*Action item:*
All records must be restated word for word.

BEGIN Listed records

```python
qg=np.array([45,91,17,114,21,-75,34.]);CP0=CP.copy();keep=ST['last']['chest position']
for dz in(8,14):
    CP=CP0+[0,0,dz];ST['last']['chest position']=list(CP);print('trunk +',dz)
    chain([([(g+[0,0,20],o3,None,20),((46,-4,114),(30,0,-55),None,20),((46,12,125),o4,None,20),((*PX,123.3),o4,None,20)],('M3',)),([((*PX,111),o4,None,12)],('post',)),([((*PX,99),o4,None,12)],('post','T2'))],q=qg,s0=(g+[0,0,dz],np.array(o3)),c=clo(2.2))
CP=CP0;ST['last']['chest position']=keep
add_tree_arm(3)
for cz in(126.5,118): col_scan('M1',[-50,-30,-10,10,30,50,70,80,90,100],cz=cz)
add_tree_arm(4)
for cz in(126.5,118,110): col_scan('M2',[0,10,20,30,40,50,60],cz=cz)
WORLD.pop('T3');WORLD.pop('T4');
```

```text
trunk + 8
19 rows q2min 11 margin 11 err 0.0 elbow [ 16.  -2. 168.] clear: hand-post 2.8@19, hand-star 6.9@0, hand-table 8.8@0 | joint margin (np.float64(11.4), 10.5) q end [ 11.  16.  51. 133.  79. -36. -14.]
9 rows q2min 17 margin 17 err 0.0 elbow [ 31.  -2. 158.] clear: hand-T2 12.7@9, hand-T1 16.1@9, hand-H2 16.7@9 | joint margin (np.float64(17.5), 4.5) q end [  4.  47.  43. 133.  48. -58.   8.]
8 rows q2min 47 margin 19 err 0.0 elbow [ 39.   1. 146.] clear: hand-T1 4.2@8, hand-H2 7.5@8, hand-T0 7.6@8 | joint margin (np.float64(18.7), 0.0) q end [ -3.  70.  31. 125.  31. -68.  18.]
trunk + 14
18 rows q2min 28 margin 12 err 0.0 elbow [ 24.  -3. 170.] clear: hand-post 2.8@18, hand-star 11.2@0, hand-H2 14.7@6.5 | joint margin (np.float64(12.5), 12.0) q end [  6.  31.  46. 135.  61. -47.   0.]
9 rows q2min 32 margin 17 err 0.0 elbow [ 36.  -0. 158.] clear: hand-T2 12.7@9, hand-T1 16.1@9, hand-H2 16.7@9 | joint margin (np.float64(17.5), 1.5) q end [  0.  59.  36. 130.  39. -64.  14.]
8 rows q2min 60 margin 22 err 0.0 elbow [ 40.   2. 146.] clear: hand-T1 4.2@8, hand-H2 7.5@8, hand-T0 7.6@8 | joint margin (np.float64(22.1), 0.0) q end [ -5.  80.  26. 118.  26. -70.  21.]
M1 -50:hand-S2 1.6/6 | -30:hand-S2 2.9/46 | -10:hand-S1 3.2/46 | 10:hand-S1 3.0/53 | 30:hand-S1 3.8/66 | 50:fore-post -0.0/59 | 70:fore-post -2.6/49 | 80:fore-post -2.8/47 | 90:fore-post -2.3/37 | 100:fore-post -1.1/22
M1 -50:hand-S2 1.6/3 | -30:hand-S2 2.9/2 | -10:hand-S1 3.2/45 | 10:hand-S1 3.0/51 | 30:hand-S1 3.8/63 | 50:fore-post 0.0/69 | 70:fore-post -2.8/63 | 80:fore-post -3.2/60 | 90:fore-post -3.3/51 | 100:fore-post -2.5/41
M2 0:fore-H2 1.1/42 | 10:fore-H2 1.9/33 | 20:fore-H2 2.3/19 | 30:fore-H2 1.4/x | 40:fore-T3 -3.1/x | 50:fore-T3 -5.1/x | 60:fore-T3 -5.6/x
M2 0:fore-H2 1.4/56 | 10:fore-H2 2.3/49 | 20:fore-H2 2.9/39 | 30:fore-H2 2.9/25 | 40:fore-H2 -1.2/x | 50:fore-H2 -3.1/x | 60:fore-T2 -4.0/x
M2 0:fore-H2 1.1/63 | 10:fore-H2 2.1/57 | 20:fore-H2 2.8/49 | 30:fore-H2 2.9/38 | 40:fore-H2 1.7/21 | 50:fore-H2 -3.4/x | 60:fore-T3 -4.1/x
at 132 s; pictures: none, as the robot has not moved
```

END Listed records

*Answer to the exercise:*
```python
qg=np.array([45,91,17,114,21,-75,34.]);CP0=CP.copy();keep=ST['last']['chest position']
for dz in(8,14):
    CP=CP0+[0,0,dz];ST['last']['chest position']=list(CP);print('trunk +',dz)
    chain([([(g+[0,0,20],o3,None,20),((46,-4,114),(30,0,-55),None,20),((46,12,125),o4,None,20),((*PX,123.3),o4,None,20)],('M3',)),([((*PX,111),o4,None,12)],('post',)),([((*PX,99),o4,None,12)],('post','T2'))],q=qg,s0=(g+[0,0,dz],np.array(o3)),c=clo(2.2))
CP=CP0;ST['last']['chest position']=keep
add_tree_arm(3)
for cz in(126.5,118): col_scan('M1',[-50,-30,-10,10,30,50,70,80,90,100],cz=cz)
add_tree_arm(4)
for cz in(126.5,118,110): col_scan('M2',[0,10,20,30,40,50,60],cz=cz)
WORLD.pop('T3');WORLD.pop('T4');
```

```text
trunk + 8
19 rows q2min 11 margin 11 err 0.0 elbow [ 16.  -2. 168.] clear: hand-post 2.8@19, hand-star 6.9@0, hand-table 8.8@0 | joint margin (np.float64(11.4), 10.5) q end [ 11.  16.  51. 133.  79. -36. -14.]
9 rows q2min 17 margin 17 err 0.0 elbow [ 31.  -2. 158.] clear: hand-T2 12.7@9, hand-T1 16.1@9, hand-H2 16.7@9 | joint margin (np.float64(17.5), 4.5) q end [  4.  47.  43. 133.  48. -58.   8.]
8 rows q2min 47 margin 19 err 0.0 elbow [ 39.   1. 146.] clear: hand-T1 4.2@8, hand-H2 7.5@8, hand-T0 7.6@8 | joint margin (np.float64(18.7), 0.0) q end [ -3.  70.  31. 125.  31. -68.  18.]
trunk + 14
18 rows q2min 28 margin 12 err 0.0 elbow [ 24.  -3. 170.] clear: hand-post 2.8@18, hand-star 11.2@0, hand-H2 14.7@6.5 | joint margin (np.float64(12.5), 12.0) q end [  6.  31.  46. 135.  61. -47.   0.]
9 rows q2min 32 margin 17 err 0.0 elbow [ 36.  -0. 158.] clear: hand-T2 12.7@9, hand-T1 16.1@9, hand-H2 16.7@9 | joint margin (np.float64(17.5), 1.5) q end [  0.  59.  36. 130.  39. -64.  14.]
8 rows q2min 60 margin 22 err 0.0 elbow [ 40.   2. 146.] clear: hand-T1 4.2@8, hand-H2 7.5@8, hand-T0 7.6@8 | joint margin (np.float64(22.1), 0.0) q end [ -5.  80.  26. 118.  26. -70.  21.]
M1 -50:hand-S2 1.6/6 | -30:hand-S2 2.9/46 | -10:hand-S1 3.2/46 | 10:hand-S1 3.0/53 | 30:hand-S1 3.8/66 | 50:fore-post -0.0/59 | 70:fore-post -2.6/49 | 80:fore-post -2.8/47 | 90:fore-post -2.3/37 | 100:fore-post -1.1/22
M1 -50:hand-S2 1.6/3 | -30:hand-S2 2.9/2 | -10:hand-S1 3.2/45 | 10:hand-S1 3.0/51 | 30:hand-S1 3.8/63 | 50:fore-post 0.0/69 | 70:fore-post -2.8/63 | 80:fore-post -3.2/60 | 90:fore-post -3.3/51 | 100:fore-post -2.5/41
M2 0:fore-H2 1.1/42 | 10:fore-H2 1.9/33 | 20:fore-H2 2.3/19 | 30:fore-H2 1.4/x | 40:fore-T3 -3.1/x | 50:fore-T3 -5.1/x | 60:fore-T3 -5.6/x
M2 0:fore-H2 1.4/56 | 10:fore-H2 2.3/49 | 20:fore-H2 2.9/39 | 30:fore-H2 2.9/25 | 40:fore-H2 -1.2/x | 50:fore-H2 -3.1/x | 60:fore-T2 -4.0/x
M2 0:fore-H2 1.1/63 | 10:fore-H2 2.1/57 | 20:fore-H2 2.8/49 | 30:fore-H2 2.9/38 | 40:fore-H2 1.7/21 | 50:fore-H2 -3.4/x | 60:fore-T3 -4.1/x
at 132 s; pictures: none, as the robot has not moved
```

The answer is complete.